Representatively Speaking

Measure 101

By Representative Rob Nosse

Lately it feels like the campaign season never ends, and we never get a break from politics. Didn’t we just vote in November to support funding for Portland Community College? We did, but now we are only a couple of weeks away from the next election. This time, it’s a special election on one topic – Ballot Measure 101, also known as the Yes for Healthcare campaign. I am strongly in favor of passing this ballot measure, and I hope readers of this paper will join me in voting yes.

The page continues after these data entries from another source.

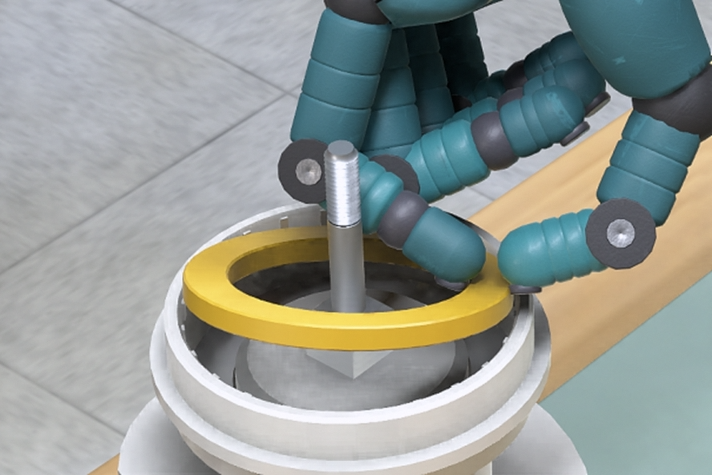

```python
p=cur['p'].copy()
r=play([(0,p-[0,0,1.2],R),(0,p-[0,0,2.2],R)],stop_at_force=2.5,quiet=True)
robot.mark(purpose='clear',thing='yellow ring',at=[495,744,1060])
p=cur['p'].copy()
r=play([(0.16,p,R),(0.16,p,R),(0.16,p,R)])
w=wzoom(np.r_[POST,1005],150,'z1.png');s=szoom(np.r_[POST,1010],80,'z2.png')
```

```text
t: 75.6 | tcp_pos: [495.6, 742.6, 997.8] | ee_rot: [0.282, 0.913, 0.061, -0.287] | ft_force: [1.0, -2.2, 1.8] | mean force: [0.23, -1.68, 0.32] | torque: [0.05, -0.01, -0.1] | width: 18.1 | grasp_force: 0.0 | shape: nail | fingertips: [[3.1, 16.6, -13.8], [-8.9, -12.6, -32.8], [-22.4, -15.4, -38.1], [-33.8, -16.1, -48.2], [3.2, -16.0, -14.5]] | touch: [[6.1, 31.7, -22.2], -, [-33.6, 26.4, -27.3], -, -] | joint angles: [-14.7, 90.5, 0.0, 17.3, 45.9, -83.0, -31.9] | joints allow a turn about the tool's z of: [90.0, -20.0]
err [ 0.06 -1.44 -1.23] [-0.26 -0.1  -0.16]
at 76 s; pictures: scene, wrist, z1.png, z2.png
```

Here is how we got here: In the 2017 legislative session, we passed three important healthcare bills. Two of those, Cover all Kids and the Reproductive Health Equity Act, passed in spite of contentious floor debates. The third bill, HB 2391, created a fee structure for hospitals in order to raise money and draw down federal matching dollars to fund the Oregon Health Plan, Oregon’s Medicaid program. That bill, while contentious, passed with bipartisan support.

It was supported by nurses, unions, doctors, patients, insurance companies, and the very hospitals that would have to pay these fees. Unfortunately, when the session ended, a couple of legislators who did not like the bill started a signature campaign. They collected enough signatures to refer HB 2391 to the ballot, and now we have Ballot Measure 101.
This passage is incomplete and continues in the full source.